East African Cables is set for a major ownership shake-up as a new investor announces plans to acquire a 68.37 percent stake through a Share Purchase Agreement signed on May 19, 2026.
According to the public announcement issued under the Capital Markets (Takeovers and Mergers) Regulations, the proposed transaction involves the acquisition of 173,071,149 ordinary shares currently held by Cable Holdings Kenya Limited, a wholly owned subsidiary of TransCentury PLC.
“TC acts through its court-appointed Joint Receivers to sell the entire 68.37% of the issued and fully paid share capital of EAC (representing 173,071,149 ordinary shares of KES 0.50 each), presently registered in the name of CHL (the “Sale Shares”),” the statement read in part.
The East African Cables’ Crisis
East African Cables is currently facing a severe financial and governance crisis following a loan default of approximately KSh 2.2 billion owed to Equity Bank.
The lender moved to protect its interests by appointing an administrator, taking over control of the company’s Nairobi factory, and initiating court-approved measures to recover the outstanding debt, including the sale of company assets.
EAC’s parent company, TransCentury, is also under receivership after defaulting on about KSh 2.8 billion owed to Equity Bank, worsening the group’s financial position.
As a result of the crisis, trading in the shares of both East African Cables and TransCentury were suspended indefinitely on the Nairobi Securities Exchange, pending the resolution of the insolvency proceedings.
East African Cables Transfer Deal and Suspended Trading
From the notice, the transaction is expected to result in Cable Experts gaining effective control of East African Cables once the deal is completed and all approvals are secured.
The company stated that the acquisition is intended to support the continuation of East African Cables’ cable manufacturing business and facilitate the retirement of the company’s secured bank debt.
East African Cables, which is listed on the Nairobi Securities Exchange, is currently under administration.
Also Read: East African Cables Administrator Opens Bidding to Save Ailing Business
Additionally, trading of shares for both East African Cables and TransCentury remains suspended pending completion of the proposed transaction and related regulatory processes.
“As of the date of this announcement, trading in the shares of EAC and TC remains suspended on the Nairobi Securities Exchange. It is envisaged that suspension will continue through to Completion of the Transaction,” the announcement read.
Cable Experts stated that it does not intend to make a mandatory takeover offer to minority shareholders, despite the acquisition resulting in effective control of the company.
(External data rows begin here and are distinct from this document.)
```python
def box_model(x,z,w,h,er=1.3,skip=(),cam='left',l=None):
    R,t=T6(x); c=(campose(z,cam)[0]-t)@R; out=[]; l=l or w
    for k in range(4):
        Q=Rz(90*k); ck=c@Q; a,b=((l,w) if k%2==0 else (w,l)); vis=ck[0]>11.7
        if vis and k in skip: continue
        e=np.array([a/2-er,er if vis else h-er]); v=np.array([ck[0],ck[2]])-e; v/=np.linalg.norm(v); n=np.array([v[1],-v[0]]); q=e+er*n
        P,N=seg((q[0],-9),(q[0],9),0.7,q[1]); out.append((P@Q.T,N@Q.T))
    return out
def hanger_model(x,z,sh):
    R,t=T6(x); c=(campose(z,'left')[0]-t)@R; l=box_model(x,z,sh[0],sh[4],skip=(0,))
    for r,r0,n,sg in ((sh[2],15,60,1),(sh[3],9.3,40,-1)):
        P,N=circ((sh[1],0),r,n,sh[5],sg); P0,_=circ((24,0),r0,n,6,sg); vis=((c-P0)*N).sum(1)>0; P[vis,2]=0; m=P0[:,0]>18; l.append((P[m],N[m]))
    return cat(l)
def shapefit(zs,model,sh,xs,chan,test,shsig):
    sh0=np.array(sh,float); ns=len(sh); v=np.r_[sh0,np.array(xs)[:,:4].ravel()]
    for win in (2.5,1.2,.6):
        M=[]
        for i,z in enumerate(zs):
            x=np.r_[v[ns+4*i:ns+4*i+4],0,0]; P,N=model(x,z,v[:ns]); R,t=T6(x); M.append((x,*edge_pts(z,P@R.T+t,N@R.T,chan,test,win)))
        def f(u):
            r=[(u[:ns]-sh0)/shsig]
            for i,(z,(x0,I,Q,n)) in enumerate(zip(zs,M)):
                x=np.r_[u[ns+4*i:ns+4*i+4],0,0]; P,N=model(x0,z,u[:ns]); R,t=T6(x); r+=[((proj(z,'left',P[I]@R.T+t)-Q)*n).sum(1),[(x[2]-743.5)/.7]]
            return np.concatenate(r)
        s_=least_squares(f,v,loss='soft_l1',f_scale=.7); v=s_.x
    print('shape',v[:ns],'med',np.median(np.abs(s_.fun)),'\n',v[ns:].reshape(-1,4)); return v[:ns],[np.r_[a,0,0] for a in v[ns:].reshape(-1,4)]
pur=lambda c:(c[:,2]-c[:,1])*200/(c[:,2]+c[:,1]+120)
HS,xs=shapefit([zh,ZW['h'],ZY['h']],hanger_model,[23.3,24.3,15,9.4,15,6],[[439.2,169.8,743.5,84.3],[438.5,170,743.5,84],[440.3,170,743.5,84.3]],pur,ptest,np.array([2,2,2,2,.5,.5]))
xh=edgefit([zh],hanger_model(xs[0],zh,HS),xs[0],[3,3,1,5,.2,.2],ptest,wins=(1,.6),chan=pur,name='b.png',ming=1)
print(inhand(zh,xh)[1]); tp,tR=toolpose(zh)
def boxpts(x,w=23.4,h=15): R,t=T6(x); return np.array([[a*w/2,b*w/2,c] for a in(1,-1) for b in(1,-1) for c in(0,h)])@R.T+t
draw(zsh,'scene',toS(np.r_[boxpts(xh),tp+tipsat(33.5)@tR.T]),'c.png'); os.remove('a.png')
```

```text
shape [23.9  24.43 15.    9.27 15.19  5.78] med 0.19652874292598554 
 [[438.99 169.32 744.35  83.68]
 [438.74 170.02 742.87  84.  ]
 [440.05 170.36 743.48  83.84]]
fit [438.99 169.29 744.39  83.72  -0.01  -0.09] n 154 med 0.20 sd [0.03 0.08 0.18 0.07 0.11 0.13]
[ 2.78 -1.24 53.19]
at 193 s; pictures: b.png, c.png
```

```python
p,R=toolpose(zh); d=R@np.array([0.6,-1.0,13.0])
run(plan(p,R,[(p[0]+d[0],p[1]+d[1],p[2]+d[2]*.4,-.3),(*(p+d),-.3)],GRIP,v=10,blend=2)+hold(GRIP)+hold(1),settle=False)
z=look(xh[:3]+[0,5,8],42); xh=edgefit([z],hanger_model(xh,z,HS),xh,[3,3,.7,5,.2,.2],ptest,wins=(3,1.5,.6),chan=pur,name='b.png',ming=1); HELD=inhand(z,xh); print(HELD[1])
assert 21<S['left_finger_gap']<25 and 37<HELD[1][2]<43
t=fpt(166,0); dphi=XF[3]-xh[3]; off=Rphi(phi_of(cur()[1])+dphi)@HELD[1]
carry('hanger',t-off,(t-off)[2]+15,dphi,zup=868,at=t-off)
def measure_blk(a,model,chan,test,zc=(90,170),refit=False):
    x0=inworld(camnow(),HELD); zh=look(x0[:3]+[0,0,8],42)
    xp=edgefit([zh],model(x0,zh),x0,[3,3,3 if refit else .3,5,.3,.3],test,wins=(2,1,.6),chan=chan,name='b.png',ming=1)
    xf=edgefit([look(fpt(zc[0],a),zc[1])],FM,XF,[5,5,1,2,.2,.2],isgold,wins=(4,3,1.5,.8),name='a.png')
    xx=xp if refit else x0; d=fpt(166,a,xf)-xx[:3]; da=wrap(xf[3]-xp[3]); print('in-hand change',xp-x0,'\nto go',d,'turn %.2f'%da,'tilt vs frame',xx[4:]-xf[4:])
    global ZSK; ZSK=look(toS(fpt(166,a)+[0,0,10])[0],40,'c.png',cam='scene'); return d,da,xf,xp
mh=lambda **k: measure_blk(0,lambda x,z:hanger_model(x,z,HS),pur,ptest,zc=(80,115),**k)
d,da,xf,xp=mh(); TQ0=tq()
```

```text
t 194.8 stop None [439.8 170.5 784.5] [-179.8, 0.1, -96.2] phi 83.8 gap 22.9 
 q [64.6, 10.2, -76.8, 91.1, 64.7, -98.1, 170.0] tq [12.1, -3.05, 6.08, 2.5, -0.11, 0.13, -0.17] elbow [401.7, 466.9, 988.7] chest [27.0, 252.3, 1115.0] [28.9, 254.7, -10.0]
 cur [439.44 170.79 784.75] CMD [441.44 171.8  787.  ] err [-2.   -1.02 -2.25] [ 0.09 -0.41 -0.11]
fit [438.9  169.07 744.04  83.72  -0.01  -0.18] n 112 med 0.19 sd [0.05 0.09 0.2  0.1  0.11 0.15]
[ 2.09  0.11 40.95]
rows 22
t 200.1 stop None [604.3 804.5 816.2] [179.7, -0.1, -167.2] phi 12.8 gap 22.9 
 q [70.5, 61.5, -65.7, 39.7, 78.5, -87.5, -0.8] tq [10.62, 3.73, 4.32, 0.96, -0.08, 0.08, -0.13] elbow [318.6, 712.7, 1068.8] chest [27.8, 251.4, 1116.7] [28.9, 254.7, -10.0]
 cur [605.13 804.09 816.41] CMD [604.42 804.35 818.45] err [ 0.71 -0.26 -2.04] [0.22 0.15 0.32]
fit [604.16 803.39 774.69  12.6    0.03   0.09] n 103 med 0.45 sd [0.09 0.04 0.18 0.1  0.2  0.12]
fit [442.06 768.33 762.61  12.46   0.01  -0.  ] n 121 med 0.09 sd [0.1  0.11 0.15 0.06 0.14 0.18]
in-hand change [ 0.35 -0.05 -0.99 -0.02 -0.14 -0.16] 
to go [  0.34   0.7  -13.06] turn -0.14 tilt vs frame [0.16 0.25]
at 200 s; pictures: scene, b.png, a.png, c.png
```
The firm has applied to the Capital Markets Authority for exemption from mandatory takeover requirements under Regulation 5 of the Capital Markets (Takeovers and Mergers) Regulations.
Company Plans Continuity and Debt Repayment
According to the announcement, the proposed acquisition is being treated as a rescue transaction intended to allow East African Cables to continue operating as a going concern.
The company said the structure of the transaction is designed to support business continuity while enabling repayment of existing secured bank obligations.
Cable Experts further stated that its shareholders have experience in the cable trading business and intend to continue investing in East African Cables while supporting efforts to restore the company to its position as a leading brand in the sector.
Also Read: East African Cables Appoints New Chairman
The company also noted that it currently holds no shares or interests in either East African Cables or TransCentury and had no prior ownership interests before signing the Share Purchase Agreement.
“As of the date of this announcement, the Offeror does not hold any shares or other interests in EAC and TC. The Offeror has not, prior to the Signing date of the SPA, held any shares or other interests in EAC and TC,” it stated.
The transaction remains subject to approvals and exemptions from the Capital Markets Authority as well as merger clearance from the Competition Authority of Kenya.
It was also noted that further announcements are expected once decisions on the exemption request and merger approvals are made, and upon completion of the transaction.
Cable Experts indicated that it will work with regulators and the Nairobi Securities Exchange on the process for the orderly resumption of trading in the affected shares after completion of the acquisition and conclusion of administration proceedings.